However, this is what amongst the experienced is styled theory; and as any thing was better than standing still, I was heartily glad to see the "Chieftain," a bonnie Scotch whaler, show us the road by entering a lead of water, and away we all went, working to windward. The sailing qualities of the naval Arctic ships threatened to be sadly eclipsed by queer-looking craft, like the "Truelove" and others. But steam came to the rescue, and after twelve hours' hard struggle we got the pendants again ahead of our enterprising and energetic countrymen.

Saturday, July 6th.—By 6 A.M. we were alongside of Penny's squadron, which was placed at the head of the lane of water, up which we had also advanced; and so keen was he not to lose the post of honour, that as we closed, I smiled to see the Aberdonians move their vessels up into the very "nip." In the course of the day the whalers again caught us up, and a long line of masts and hulls dotted the floe-edge.

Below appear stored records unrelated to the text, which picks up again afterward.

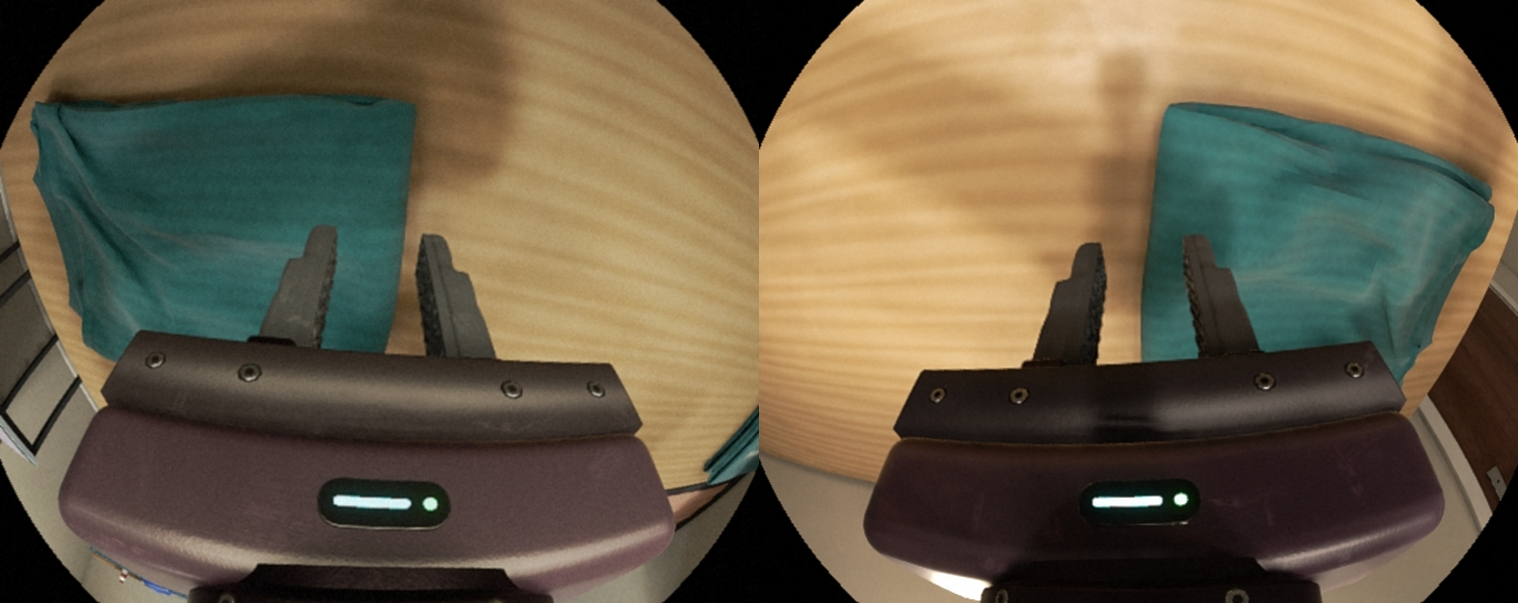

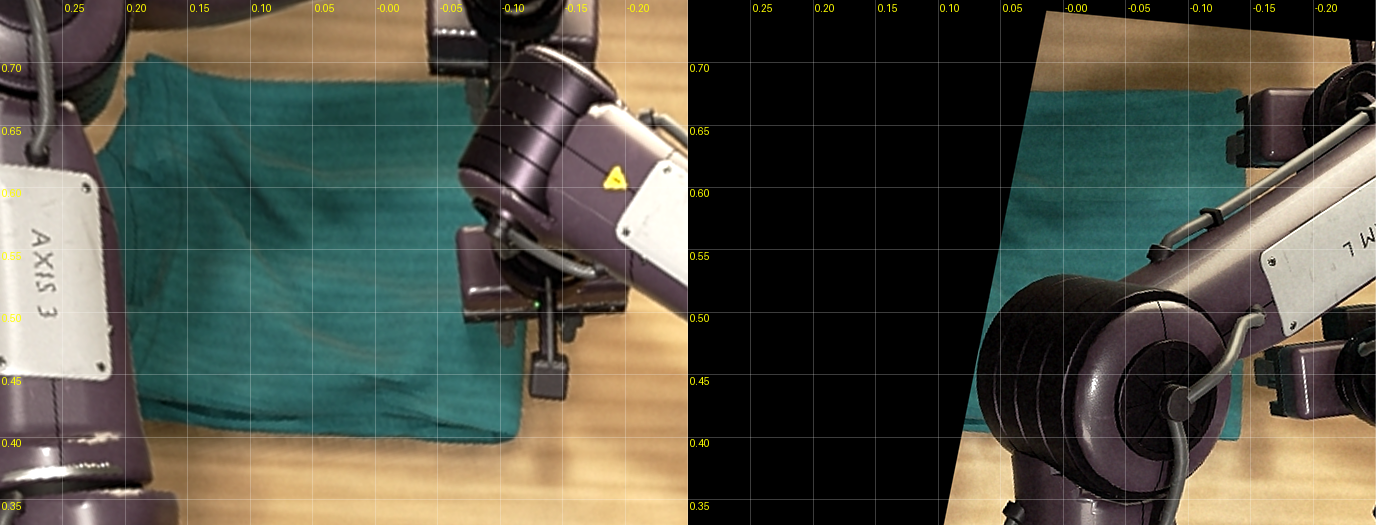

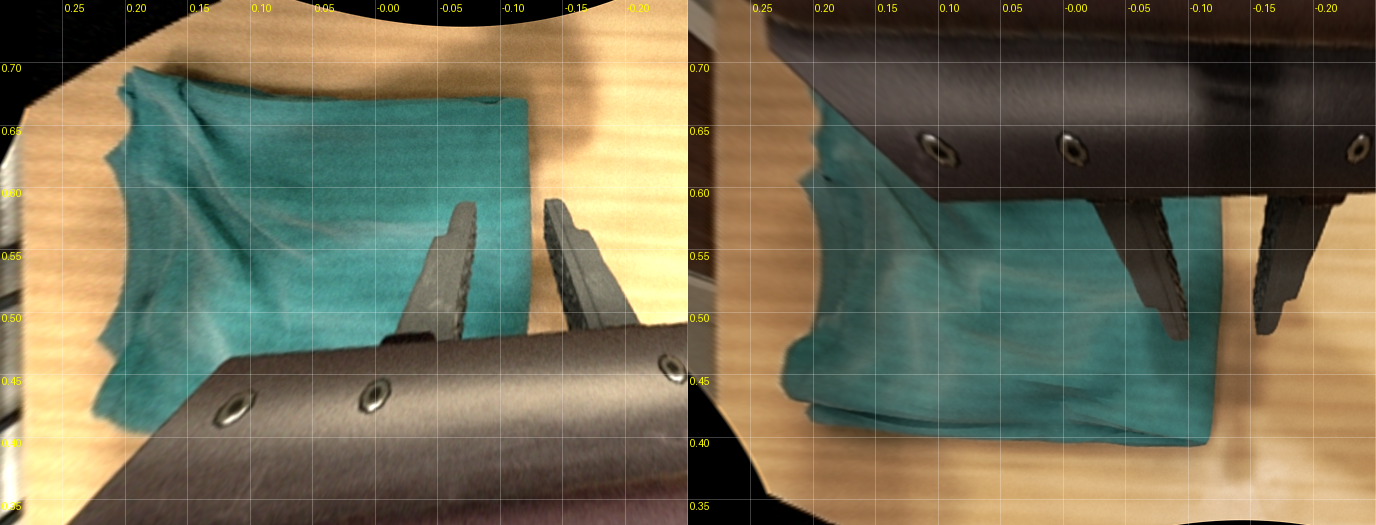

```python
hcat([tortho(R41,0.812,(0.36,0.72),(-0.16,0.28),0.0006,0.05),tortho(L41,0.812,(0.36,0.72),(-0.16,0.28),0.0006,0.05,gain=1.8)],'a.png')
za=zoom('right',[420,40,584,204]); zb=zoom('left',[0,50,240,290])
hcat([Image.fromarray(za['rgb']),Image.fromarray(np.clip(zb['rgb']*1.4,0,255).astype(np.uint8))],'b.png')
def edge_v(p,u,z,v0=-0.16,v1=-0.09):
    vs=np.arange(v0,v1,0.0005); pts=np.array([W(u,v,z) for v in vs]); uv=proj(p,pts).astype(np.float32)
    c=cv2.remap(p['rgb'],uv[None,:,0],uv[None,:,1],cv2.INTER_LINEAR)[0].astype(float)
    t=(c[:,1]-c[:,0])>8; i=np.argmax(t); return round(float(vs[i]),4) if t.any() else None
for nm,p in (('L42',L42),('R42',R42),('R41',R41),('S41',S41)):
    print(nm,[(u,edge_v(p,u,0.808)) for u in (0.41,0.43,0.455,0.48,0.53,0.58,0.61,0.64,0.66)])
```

The ice was white and hard, affording good exercise for pedestrians, and to novices, of whom there were many amongst us, the idea of walking about on the frozen surface of the sea was not a little charming. In all directions groups of three and four persons were seen trudging about, and the constant puffs of smoke which rose in the clear atmosphere, showed that shooting for the table was kept carefully in view.

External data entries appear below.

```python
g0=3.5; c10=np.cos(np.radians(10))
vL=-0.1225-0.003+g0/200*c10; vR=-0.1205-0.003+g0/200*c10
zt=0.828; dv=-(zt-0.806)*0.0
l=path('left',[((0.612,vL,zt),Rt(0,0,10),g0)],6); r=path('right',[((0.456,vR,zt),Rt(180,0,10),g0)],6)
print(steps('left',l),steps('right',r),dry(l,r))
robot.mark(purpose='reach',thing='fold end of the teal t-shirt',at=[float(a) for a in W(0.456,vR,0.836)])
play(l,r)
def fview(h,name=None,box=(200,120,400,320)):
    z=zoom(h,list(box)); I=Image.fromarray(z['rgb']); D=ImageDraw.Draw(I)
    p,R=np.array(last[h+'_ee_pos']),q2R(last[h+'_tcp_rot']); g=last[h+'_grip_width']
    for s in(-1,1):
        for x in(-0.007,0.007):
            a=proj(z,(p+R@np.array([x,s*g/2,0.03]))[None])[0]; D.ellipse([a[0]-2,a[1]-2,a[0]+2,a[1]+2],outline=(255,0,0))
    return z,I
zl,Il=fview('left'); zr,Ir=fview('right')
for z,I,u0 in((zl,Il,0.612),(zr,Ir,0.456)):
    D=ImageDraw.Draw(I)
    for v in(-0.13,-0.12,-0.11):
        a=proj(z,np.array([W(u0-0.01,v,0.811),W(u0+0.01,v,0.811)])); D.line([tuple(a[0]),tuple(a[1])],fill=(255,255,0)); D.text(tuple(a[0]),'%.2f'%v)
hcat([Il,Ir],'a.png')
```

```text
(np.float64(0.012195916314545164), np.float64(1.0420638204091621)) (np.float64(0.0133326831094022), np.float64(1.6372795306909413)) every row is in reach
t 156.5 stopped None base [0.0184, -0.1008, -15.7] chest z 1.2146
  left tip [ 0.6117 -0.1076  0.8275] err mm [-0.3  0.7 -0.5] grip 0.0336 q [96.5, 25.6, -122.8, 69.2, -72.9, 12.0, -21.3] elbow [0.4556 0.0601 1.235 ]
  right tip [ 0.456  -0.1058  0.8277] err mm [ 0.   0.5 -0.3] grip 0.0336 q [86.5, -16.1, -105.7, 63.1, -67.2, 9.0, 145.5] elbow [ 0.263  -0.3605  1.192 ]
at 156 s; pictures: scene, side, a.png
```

[Headnote: AN OLD WHALEMAN.]

A present of 170 duck-eggs from Captain Stewart of the "Joseph Green" whaler, showed in what profusion these birds breed, and I was told by Captain Penny that one of the islets passed by him on the 2d was literally alive with ducks, and that several boat-loads of eggs might have been taken off it,—interesting proofs of the extraordinary abundance of animal life in these northern regions. Our Saturday evening was passed listening to stirring tales of Melville Bay and the whale fishery, and several prophecies as to the chances of a very bad season, the number of icebergs and extent of the ice-fields, inducing many to believe that more than usual risk would be run in the bay this year. Sunday forenoon passed quietly and according to law, though a falling barometer made us watch anxiously a heavy bank of black clouds which rested in the southern heavens.

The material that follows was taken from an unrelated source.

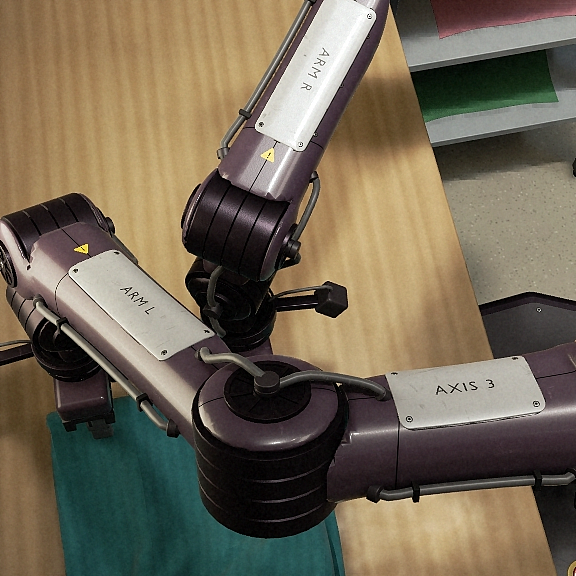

The dinner-bell however rang, and having a very intelligent gentleman who commands a whaler as a guest, we were much interested in listening to his description of the strange life led by men, like himself, engaged in the adventurous pursuit of the whale; Mr. S. assured us that he had not seen corn grow, or eaten fresh gooseberries for thirty years! although he had been at home every winter. Though now advanced in years, with a large family, one of whom was the commander of Her Majesty's brig the "Sophia," then in company, still he spoke with enthusiasm of the excitement and risks of his own profession; it had its charms for the old sailor, whose skill and enterprise had been excited for so many years in braving the dangers of ice-encumbered seas, whether around Spitzbergen or in Baffin's Bay: he evidently felt a pride and satisfaction in his past career, and it had still sweet reminiscences for him. I felt a pride in seeing such a man a brother-seaman,—one who loved the North because it had hardships—one who delighted to battle with a noble foe. "We are the only people," he said, "who follow the whale, and kill him in spite of the ice and cold." There was the true sportsman in such feelings. He and the whale were at war,—not even the ice could save his prey.

A report from deck, that the ice was coming in before a southerly gale, finished our dinner very abruptly, and the alteration that had taken place in a couple of hours was striking. A blue sky had changed to one of a dusky colour,—a moaning gale sent before it a low brown vapour, under which the ice gleamed fiercely,—the floes were rapidly pressing together. Two whalers were already nipped severely, and their people were getting the boats and clothing out ready for an accident.



[Headnote: DOCKING IN THE ICE.]

"The sooner we are all in dock the better," said Captain S., as he hurried away to get his own vessel into safety, and, almost as quickly as I can tell it, a scene of exciting interest commenced—that of cutting docks in the fixed ice, called land-floe, so as to avoid the pressure which would occur at its edge by the body of ice to seaward being forced against it by the fast rising gale. Smart things are done in the Navy, but I do not think any thing could excel the alacrity with which the floe was suddenly peopled by about 500 men, triangles rigged, and the long saws (called ice-saws) used for cutting the ice, were manned. A hundred songs from hoarse throats resounded through the gale; the sharp chipping of the saws told that the work was flying; and the loud laugh or broad witticisms of the crews mingled with the words of command and encouragement to exertion given by the officers.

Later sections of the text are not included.